Journal of Textile Engineering Volume 55, Issue 4

Effects of Fiber Materials and Fabric Thickness on UV Shielding Properties of Fabrics

An apparatus to evaluate UV shielding properties of fabrics is developed. The apparatus consists of three parts; light source, sample holder and photo sensor. Light source is UV LED of which peak wave length is 378 nm. Photo sensor is silicon photo diode. Using this apparatus, the effect of measurement condition, fiber material and fabric construction of fabrics on UV shielding property is investigated. The results obtained are as follows.
1. Distance between light source and sample does not affect UV transmittance, and UV transmittance decreases with increasing space between sample and sensor.
2. Results of investigation on the effect of fiber materials, fabric thickness and weight on UV transmittance are obtained as follows within the range of samples used here. As a whole, UV transmittance of fabrics made of synthetic fiber is large and that of fabrics made of natural fiber is small. UV transmittance decreases with increasing fabric thickness and weight. The result for thickness dependence can be regressed using exponential equation. UV protection performance per unit thickness of silk is high compared to other fibers.

Effects of Size of Interlacer on Air Flow in a Yarn Duct

In order to make clear the air flow in the yarn duct, which has the maximum effect on the generation of interlaced yarns, the flow near to the yarn duct wall and the jet issuing from a circular air jet nozzle were measured in basic type interlacers with various diameters and lengths of yarn duct. The jet issuing from the air jet nozzle forms a detached shock wave in front of the yarn duct wall opposite to the air jet nozzle. After running against the yarn duct wall, the air forms two twin spiral eddies in the yarn duct. The diameter ratio of yarn duct to air jet nozzle has an effect on the jet width and the circumferential component of the flow velocity and hence it has a greater effect on the processability of interlaced yarns than the yarn duct length.

Change of Dyeing Behaviors Depending on Soft Segment Component in Segmented Polyurethane

The aim of this study is to clarify the dyeing behavior with acid dyes in the segmented polyurethanes with soft segments composed of various ratios of PTMG and PEG components by measuring the dye uptake. Experiments revealed that the higher ratio of PEG component resulted in increasing the hydrophilic property and decreasing the aggregate structure in the segmented polyurethanes. Aqueous dyeing solution, consequently, seemed to adsorb positively into the intra-molecules of polyurethanes.
Considering the stress-strain relations and water-swelling characteristics of polyurethane films, the dye affinities of the films before and after dyeing were evaluated.
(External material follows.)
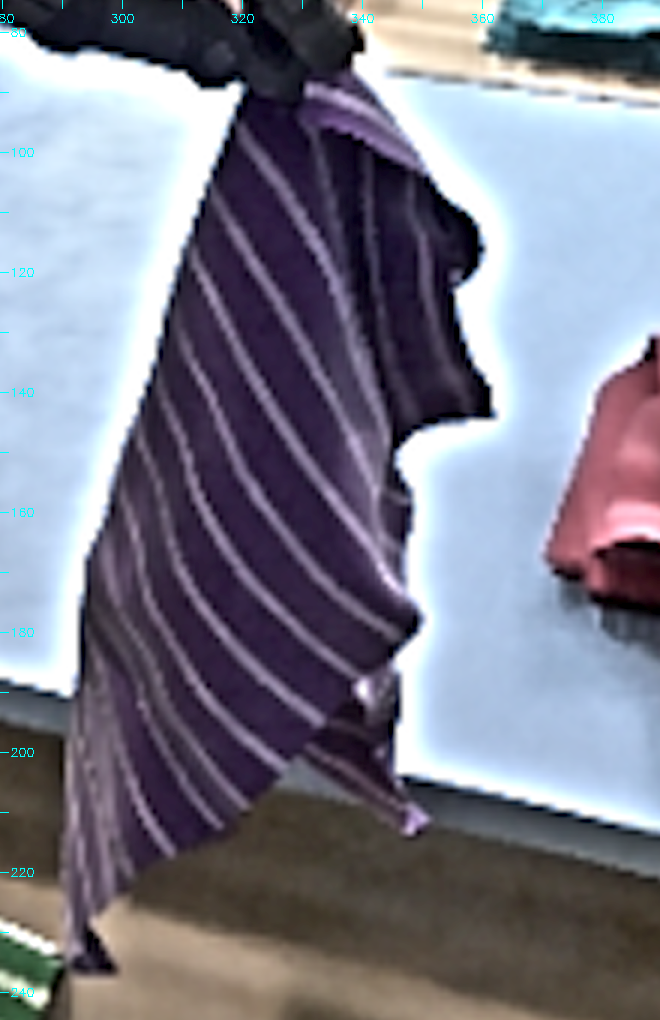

After dyeing, the segmented polyurethane films seemed to losing hydrogen-bonding ability resulting in making the aggregate structure small. It was suggested that the dyestuff molecules were adsorbed in the hard segments of the polymers with some form of bonding.
Furthermore, it was observed that the dye adsorption for CI Acid Red 114 was higher than that for CI Acid Red 37 among two kinds of acid dyes applied in this study. It was suggested as follows: (1) CI Acid Red 114 having bulky molecular structure against CI Acid Red 37, ca. 1.6 times in molecular weight, contributed to adsorb into the segmented polyurethanes with van der Waals forces. (2) CI Acid Red 114 molecule modified with formic acid in dyeing bath changing to insoluble form for water adsorbed easily onto the hydrophobic group of the segmented polyurethanes.

Dyeing of Silkworm Cocoon Using Acid Dye

Silkworm cocoons have been dyed using acid dyes (C. I. Acid Orange 7 and C. I. Acid Orange 63) while retaining their shape under various conditions, and the dyeing properties have been investigated for developing a new fiber technology. Whereas the corner of the cocoon shell was thin and could be dyed in shorter time, the center of the cocoon shell was thick and needed more time. The penetration depth of the dye molecule into the cocoon increased with time, but the penetration speed was not constant: the penetration rapidly increased within 5 minutes, but afterwards gradually increased. This result is due to the structural differences among the shell layer portions. In addition, when the dye bath was at a lower pH, the penetration speed was slightly slower. Moreover, the C. I. Acid Orange 63 molecule penetrated more slowly than the C. I. Acid Orange 7 molecule. These results are probably attributed to the difference in the adsorption state of the dye molecule on the fiber.